Pearson: So, at this stage of the game it's South America's game right now. Obviously any crop problems down there would you want to make soybean sales?

Brugler: I think if we start to see problems down there, no, you don't want to make sales. If we get into late January, February and it's still looking very good down there then I think yes, we're going to want to put some floors in again.

Pearson: So, if we have some problems down there we could see this soybean market continue to move. And obviously they're going to be a part of that report next week too.

Brugler: Yeah, we'll get grain stocks report, we'll get a U.S. final production which will probably be slightly larger and then we'll also see some adjustments to world ending stocks.

Pearson: If we look at the soybeans on the current USDA numbers there's an awful lot of soybeans out there, Alan, to justify these prices.

Brugler: Again, it's not about the current supply, it's looking ahead. If you cut acreage by four or five million because those acres go to corn now you've got to have a good yield on the remaining acreage or you start to have a shortage here or somewhere else in the world. So, there's an interplay between those commodities. We call it the acreage war of 2007 and nobody can give up completely, nobody can surrender but you can give up some ground strategically.

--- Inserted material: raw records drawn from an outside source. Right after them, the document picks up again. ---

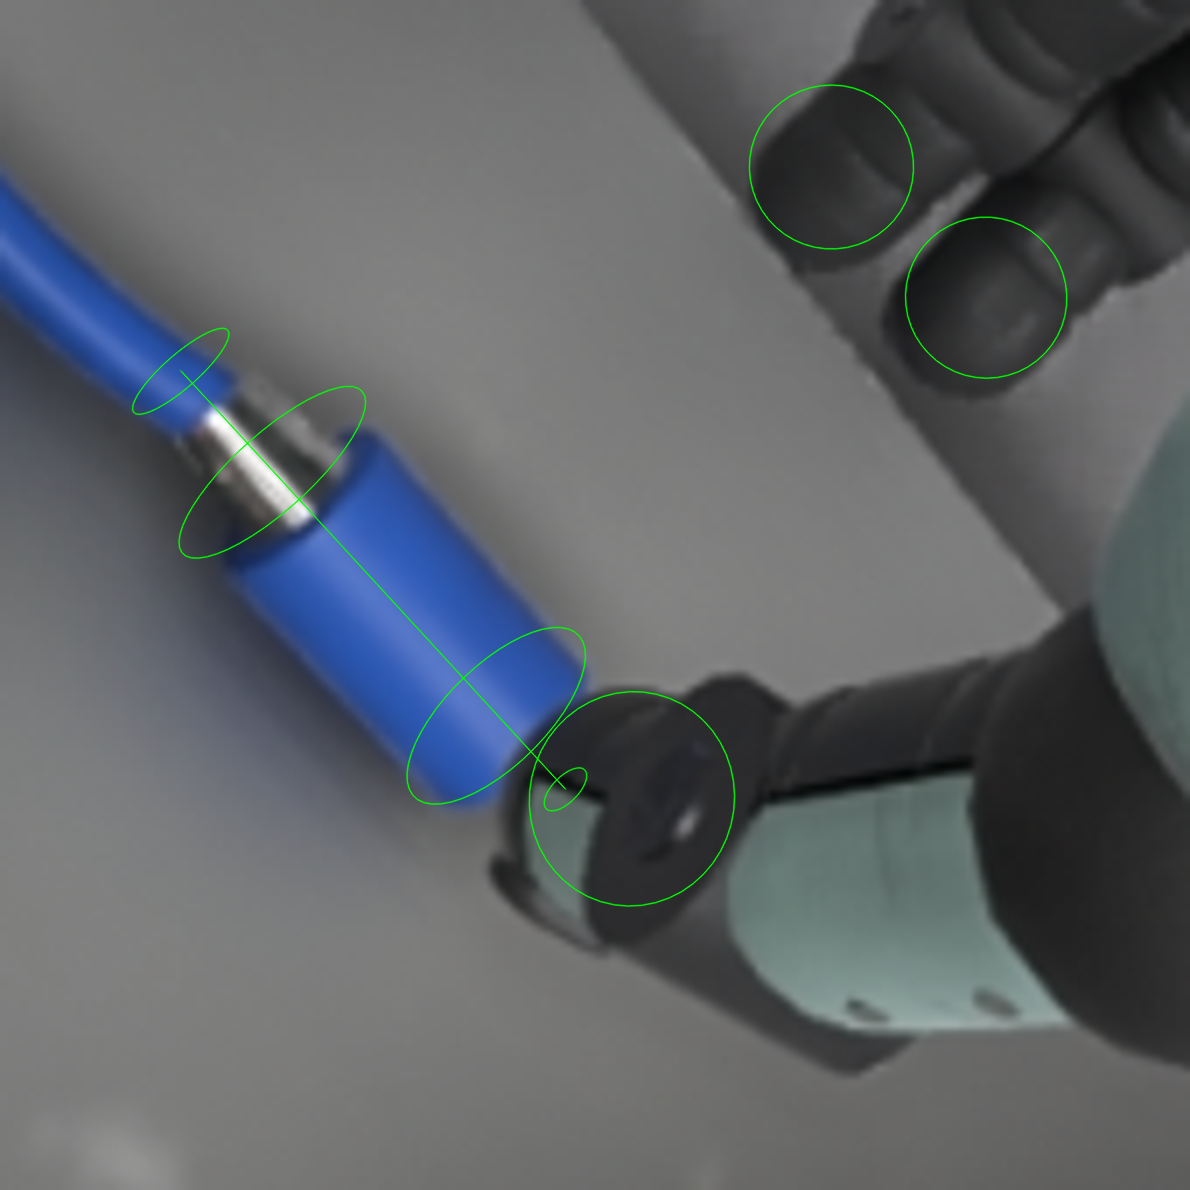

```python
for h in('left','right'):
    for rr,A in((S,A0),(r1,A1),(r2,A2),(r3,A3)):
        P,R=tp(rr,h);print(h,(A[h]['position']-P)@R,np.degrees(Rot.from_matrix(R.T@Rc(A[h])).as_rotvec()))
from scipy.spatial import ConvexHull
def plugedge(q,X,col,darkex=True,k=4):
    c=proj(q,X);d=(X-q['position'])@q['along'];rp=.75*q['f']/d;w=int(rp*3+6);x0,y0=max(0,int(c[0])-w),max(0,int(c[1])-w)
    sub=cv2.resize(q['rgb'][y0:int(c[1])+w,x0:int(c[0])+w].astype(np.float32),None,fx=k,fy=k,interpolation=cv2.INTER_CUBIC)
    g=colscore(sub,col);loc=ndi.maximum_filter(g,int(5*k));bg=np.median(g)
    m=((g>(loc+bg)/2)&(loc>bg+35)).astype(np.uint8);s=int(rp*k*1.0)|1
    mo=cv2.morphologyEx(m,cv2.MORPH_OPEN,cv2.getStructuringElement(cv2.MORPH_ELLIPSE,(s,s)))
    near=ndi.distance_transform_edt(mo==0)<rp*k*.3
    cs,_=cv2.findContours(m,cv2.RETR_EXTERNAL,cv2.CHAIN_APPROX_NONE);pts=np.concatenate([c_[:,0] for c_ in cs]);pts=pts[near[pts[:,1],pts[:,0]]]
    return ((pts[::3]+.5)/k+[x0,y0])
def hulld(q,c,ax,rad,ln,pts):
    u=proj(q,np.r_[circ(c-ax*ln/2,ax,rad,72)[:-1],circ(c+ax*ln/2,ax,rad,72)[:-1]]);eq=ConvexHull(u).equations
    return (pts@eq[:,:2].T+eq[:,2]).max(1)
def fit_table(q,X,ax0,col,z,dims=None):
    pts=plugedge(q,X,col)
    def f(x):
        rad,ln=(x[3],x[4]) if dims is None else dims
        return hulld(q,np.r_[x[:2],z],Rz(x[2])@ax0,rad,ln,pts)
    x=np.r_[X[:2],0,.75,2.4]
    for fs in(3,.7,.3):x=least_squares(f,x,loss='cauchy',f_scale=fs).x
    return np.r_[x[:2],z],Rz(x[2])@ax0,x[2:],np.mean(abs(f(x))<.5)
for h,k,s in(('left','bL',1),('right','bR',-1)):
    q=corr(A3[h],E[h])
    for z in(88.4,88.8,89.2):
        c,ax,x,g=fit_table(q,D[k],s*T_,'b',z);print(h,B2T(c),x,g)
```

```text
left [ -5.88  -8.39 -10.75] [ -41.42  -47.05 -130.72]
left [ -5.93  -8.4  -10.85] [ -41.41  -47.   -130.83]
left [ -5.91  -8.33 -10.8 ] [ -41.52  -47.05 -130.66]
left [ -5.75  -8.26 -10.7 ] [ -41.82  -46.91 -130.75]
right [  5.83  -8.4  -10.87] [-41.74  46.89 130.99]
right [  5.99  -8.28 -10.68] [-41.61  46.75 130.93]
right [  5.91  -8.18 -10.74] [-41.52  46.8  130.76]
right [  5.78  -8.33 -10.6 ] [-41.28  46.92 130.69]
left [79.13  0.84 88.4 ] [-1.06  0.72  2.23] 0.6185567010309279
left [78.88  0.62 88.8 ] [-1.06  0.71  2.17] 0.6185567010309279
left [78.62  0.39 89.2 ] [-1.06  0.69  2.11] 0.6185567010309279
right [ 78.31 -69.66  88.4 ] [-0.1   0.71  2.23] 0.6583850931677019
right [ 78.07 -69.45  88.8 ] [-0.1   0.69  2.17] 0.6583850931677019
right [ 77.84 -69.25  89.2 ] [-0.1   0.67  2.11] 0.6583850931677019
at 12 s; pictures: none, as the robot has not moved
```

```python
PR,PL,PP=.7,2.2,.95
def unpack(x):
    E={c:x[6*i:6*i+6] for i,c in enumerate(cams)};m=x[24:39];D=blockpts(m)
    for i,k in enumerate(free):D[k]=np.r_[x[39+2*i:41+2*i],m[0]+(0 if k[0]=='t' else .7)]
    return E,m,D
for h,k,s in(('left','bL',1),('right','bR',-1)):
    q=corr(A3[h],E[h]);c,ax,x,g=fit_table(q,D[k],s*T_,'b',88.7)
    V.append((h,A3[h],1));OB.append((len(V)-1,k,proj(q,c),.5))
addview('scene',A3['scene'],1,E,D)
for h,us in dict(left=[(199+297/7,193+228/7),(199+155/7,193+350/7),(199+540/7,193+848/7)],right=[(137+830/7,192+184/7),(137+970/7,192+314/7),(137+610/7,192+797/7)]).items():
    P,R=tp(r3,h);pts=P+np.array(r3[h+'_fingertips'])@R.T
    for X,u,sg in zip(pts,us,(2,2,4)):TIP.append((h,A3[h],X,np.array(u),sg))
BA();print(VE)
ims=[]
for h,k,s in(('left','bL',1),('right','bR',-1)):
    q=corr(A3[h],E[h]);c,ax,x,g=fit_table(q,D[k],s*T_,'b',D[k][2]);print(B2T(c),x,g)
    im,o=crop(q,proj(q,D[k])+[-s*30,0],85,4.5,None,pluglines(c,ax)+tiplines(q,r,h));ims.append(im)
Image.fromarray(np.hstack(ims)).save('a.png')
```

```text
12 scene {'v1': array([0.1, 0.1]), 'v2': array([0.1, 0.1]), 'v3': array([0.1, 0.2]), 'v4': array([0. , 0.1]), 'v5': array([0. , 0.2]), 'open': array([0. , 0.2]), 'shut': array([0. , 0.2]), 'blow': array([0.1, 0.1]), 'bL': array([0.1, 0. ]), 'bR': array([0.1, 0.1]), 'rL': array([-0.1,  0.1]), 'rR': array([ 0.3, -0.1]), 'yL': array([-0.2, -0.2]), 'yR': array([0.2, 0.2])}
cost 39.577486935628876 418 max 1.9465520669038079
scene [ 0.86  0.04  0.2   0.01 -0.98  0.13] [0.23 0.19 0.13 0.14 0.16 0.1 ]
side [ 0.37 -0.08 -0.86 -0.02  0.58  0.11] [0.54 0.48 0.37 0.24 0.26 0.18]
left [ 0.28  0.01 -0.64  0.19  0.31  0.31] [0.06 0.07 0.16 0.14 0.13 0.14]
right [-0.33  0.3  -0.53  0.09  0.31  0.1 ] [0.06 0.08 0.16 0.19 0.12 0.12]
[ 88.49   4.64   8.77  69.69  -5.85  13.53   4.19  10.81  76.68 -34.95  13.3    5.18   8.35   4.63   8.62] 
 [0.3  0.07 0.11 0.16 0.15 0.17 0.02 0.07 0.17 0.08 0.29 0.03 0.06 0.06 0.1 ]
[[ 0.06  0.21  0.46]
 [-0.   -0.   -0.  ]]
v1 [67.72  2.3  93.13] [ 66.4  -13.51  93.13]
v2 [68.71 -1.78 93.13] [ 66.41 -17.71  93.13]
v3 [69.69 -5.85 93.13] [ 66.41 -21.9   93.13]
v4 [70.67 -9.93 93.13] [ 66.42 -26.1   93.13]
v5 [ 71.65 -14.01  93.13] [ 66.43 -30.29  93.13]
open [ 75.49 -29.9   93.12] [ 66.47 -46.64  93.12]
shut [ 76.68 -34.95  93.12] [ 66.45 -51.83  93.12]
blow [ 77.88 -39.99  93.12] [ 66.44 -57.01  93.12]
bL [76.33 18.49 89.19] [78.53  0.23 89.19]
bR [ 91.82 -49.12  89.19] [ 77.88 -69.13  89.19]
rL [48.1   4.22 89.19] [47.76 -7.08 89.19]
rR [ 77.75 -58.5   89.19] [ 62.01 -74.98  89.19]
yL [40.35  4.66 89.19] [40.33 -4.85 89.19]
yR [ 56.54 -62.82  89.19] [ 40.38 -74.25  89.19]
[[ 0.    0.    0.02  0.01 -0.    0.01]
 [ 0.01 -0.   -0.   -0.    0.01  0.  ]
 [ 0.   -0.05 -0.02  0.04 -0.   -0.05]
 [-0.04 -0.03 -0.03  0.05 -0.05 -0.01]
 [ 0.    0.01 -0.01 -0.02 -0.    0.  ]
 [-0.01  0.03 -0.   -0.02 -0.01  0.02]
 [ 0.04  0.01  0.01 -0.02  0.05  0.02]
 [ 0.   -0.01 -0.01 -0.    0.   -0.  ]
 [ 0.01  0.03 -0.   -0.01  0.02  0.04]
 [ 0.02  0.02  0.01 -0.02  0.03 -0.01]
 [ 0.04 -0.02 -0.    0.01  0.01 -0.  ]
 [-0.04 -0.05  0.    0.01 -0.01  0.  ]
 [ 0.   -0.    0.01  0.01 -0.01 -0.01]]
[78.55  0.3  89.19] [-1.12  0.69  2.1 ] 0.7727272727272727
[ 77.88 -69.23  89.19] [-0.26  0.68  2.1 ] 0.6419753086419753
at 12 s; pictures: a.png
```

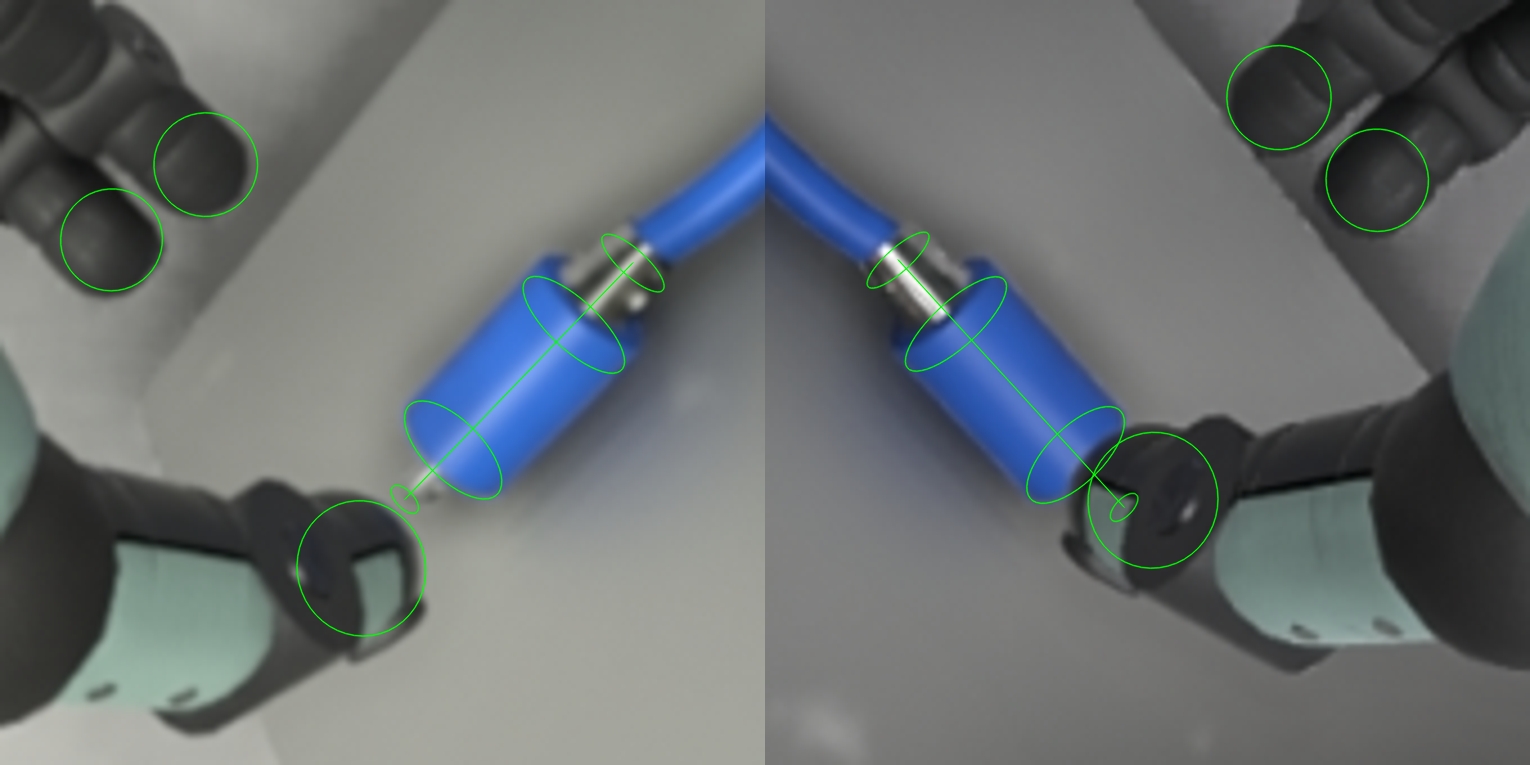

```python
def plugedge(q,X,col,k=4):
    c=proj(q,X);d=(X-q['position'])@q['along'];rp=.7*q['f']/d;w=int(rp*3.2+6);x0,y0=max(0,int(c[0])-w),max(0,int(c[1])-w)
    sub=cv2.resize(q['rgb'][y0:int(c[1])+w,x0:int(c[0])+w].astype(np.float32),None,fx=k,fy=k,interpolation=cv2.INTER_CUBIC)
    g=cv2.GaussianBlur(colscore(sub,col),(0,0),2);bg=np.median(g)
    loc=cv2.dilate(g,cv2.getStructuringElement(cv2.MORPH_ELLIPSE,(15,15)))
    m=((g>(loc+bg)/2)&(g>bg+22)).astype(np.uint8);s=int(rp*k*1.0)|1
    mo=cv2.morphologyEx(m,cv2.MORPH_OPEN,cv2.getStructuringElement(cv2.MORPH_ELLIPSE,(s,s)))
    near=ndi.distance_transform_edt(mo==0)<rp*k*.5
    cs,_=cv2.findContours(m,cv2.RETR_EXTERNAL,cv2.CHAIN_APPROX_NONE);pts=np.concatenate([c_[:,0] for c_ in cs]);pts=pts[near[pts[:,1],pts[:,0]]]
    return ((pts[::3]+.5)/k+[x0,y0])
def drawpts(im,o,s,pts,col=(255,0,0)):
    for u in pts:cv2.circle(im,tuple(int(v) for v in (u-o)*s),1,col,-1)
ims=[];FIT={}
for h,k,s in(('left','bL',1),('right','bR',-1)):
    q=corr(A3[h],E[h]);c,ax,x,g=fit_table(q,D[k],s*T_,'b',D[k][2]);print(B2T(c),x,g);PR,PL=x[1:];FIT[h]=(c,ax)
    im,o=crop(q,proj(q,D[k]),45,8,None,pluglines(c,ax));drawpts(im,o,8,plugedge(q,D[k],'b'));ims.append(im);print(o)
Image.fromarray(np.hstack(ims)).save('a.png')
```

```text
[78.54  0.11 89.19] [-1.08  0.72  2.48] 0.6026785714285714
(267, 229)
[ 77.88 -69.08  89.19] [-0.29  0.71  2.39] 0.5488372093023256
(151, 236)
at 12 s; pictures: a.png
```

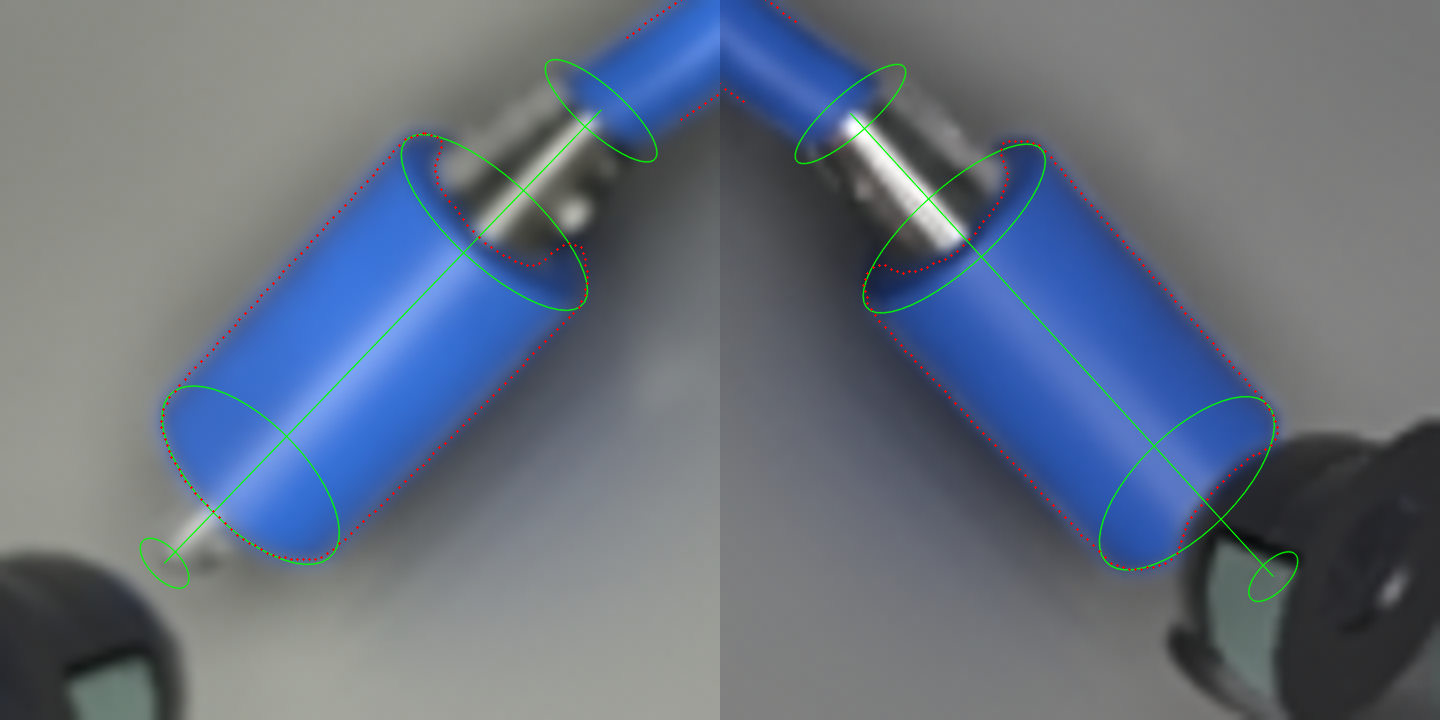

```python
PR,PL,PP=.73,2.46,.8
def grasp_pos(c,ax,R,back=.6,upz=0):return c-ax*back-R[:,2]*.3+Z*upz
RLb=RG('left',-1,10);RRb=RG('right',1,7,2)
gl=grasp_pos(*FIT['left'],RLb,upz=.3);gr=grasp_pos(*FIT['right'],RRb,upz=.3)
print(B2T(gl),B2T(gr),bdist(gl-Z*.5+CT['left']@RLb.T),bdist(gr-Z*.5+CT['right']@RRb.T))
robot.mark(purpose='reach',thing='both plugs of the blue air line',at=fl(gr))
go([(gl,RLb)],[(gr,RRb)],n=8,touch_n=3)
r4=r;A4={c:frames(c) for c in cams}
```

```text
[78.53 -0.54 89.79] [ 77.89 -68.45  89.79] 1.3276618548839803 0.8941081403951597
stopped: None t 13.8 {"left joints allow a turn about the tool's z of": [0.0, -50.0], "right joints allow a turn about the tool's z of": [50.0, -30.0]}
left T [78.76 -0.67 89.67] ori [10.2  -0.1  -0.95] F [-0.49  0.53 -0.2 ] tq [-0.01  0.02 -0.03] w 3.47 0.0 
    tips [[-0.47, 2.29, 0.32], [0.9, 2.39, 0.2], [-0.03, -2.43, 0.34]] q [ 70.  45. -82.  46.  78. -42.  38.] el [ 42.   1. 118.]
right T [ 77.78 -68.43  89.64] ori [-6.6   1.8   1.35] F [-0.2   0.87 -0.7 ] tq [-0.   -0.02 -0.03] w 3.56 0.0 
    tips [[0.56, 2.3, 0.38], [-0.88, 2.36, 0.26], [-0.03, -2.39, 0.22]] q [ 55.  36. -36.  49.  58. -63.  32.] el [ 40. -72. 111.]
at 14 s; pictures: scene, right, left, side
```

Pearson: Alright, what about cotton?

Brugler: Cotton is part of that acreage war too. We've got a little bit of a rally going in cotton because it looked like we were going to lose a million to two million acres of cotton this spring. Now the problem is more related to exports. Exports are not doing all that well in cotton, the Chinese have been very slow to come to the U.S. for supplies and we ran into some technical resistance. I think cotton is probably going to back off for a little bit here.

Pearson: Let's move over to livestock. Of course, the flip side is this feed usage issue. The cattlemen and the cattle feeders as we look at this market going forward there have been some pretty big hits for guys who were out there feeding cattle. What is your outlook now for the first quarter of 2007 for fed cattle prices?

Brugler: Well, we've got the storm issue, that is delaying performance. We've had some death loss but the bigger story is just lack of efficiency and delaying cattle into a period where normally we're already looking at fairly large numbers. The price has come up over the last couple of weeks because of reduced holiday slaughter schedules and because of the delays from the storms. I think $92 to $93 is probably the most we could see in this time period. Actually the market looked a little softer than that going home on Friday.

Pearson: What is your take on the feeder cattle market going forward?

Brugler: Feeders are stuck, they're stuck between the corn price and the live cattle price. That is the one variable the feedlot owner can change fairly rapidly, he can adjust what he's willing to pay for those cattle in order to keep this bottom line in some semblance of order. Obviously feeder production is going to be impacted by the storms if we lost some cows. That is more of a long-term factor rather than a short-term factor. We are seeing excellent crush margins, cattle crush margins offered for next fall, for September, October placement. The market is basically saying to producers who are willing to hedge hey, we're going to make it worth your while, go ahead and make those plans to do so.

Pearson: Okay, so a bright spot out there in the cattle world, the beef world and it's been a tough week, like I say, with all the storms through big parts of the range. What about, talk about the hog market and what you see happening in pork.

Brugler: Hogs have been a little different story. We've had some pressure in the pork products, ham prices were soft even before the holidays, loins have come down a little bit lately. We've got very robust slaughter I think for this time of the year. Now, the cash hog prices were hurt by several things, packing plant disruptions and so forth. We're starting to reach a value level I think that's a little more attractive and we're getting oversold technically. So, somewhere in the next dollar or two down I think we'll find some buyers on hogs.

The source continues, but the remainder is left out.